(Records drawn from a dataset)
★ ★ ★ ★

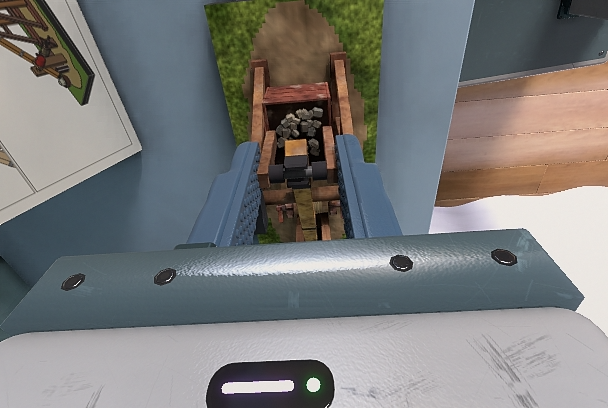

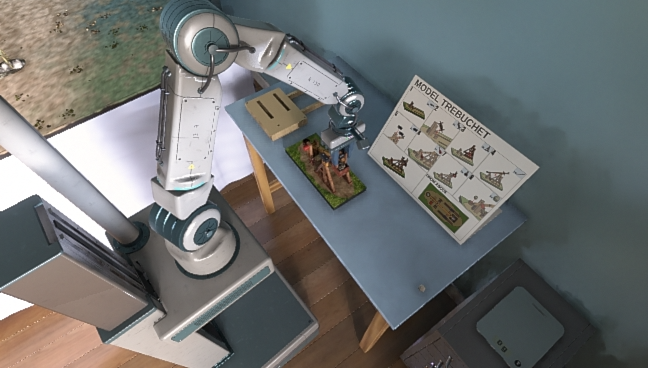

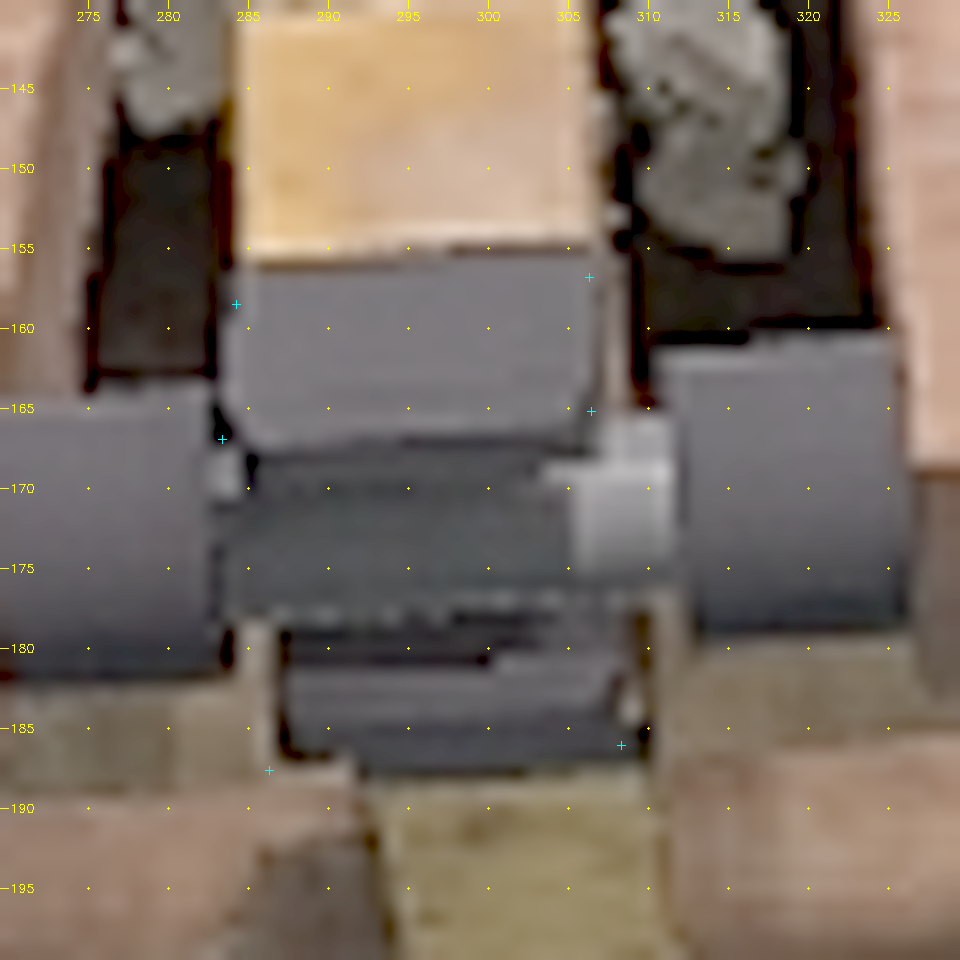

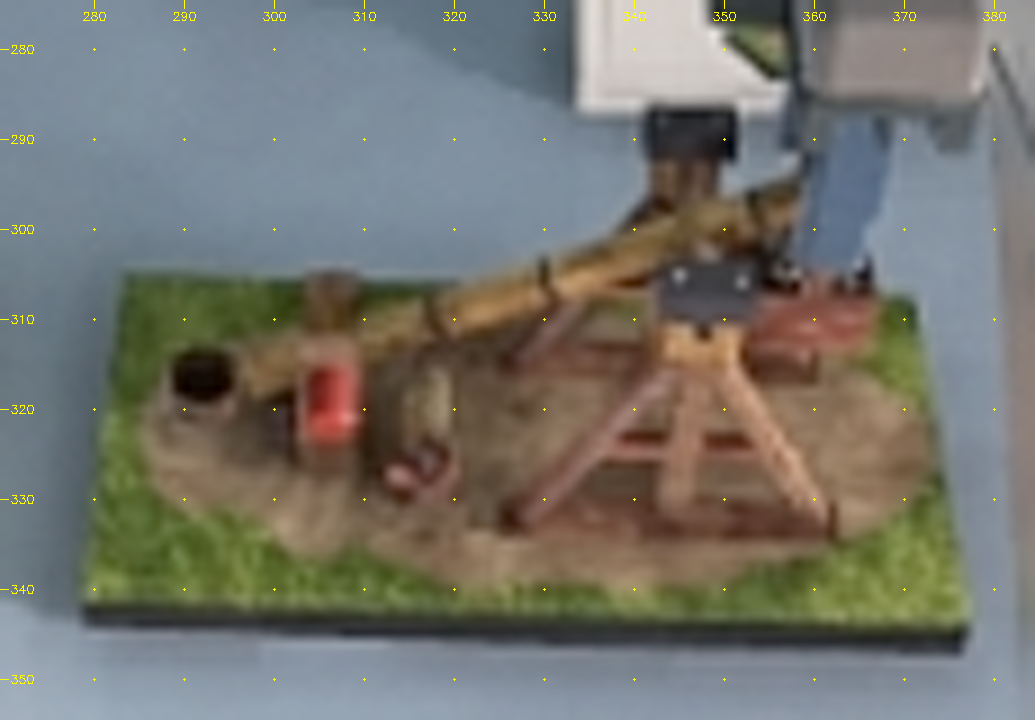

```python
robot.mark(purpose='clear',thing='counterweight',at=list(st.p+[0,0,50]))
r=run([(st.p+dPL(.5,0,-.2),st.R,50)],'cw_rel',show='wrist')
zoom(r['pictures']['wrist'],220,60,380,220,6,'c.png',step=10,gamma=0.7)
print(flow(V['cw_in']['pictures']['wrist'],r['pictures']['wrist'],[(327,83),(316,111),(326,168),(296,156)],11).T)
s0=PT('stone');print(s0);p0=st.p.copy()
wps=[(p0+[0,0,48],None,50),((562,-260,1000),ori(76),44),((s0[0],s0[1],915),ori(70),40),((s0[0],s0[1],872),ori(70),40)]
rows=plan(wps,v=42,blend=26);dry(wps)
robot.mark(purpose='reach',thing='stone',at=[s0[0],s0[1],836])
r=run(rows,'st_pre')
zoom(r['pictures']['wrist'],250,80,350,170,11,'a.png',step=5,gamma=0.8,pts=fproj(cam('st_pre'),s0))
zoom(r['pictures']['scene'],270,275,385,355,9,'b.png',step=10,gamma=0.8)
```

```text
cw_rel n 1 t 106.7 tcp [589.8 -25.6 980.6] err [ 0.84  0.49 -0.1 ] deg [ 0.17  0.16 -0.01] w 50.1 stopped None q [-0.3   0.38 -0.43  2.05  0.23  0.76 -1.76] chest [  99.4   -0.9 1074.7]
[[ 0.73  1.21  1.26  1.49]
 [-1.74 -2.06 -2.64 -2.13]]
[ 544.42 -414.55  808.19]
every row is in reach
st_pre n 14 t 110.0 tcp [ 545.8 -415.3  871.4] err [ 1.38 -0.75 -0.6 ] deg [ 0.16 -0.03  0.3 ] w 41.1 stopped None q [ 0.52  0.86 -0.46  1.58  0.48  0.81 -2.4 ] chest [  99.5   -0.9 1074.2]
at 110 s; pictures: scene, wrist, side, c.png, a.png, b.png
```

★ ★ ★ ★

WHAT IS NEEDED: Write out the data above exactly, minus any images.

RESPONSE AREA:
```python
robot.mark(purpose='clear',thing='counterweight',at=list(st.p+[0,0,50]))
r=run([(st.p+dPL(.5,0,-.2),st.R,50)],'cw_rel',show='wrist')
zoom(r['pictures']['wrist'],220,60,380,220,6,'c.png',step=10,gamma=0.7)
print(flow(V['cw_in']['pictures']['wrist'],r['pictures']['wrist'],[(327,83),(316,111),(326,168),(296,156)],11).T)
s0=PT('stone');print(s0);p0=st.p.copy()
wps=[(p0+[0,0,48],None,50),((562,-260,1000),ori(76),44),((s0[0],s0[1],915),ori(70),40),((s0[0],s0[1],872),ori(70),40)]
rows=plan(wps,v=42,blend=26);dry(wps)
robot.mark(purpose='reach',thing='stone',at=[s0[0],s0[1],836])
r=run(rows,'st_pre')
zoom(r['pictures']['wrist'],250,80,350,170,11,'a.png',step=5,gamma=0.8,pts=fproj(cam('st_pre'),s0))
zoom(r['pictures']['scene'],270,275,385,355,9,'b.png',step=10,gamma=0.8)
```

```text
cw_rel n 1 t 106.7 tcp [589.8 -25.6 980.6] err [ 0.84  0.49 -0.1 ] deg [ 0.17  0.16 -0.01] w 50.1 stopped None q [-0.3   0.38 -0.43  2.05  0.23  0.76 -1.76] chest [  99.4   -0.9 1074.7]
[[ 0.73  1.21  1.26  1.49]
 [-1.74 -2.06 -2.64 -2.13]]
[ 544.42 -414.55  808.19]
every row is in reach
st_pre n 14 t 110.0 tcp [ 545.8 -415.3  871.4] err [ 1.38 -0.75 -0.6 ] deg [ 0.16 -0.03  0.3 ] w 41.1 stopped None q [ 0.52  0.86 -0.46  1.58  0.48  0.81 -2.4 ] chest [  99.5   -0.9 1074.2]
at 110 s; pictures: scene, wrist, side, c.png, a.png, b.png
```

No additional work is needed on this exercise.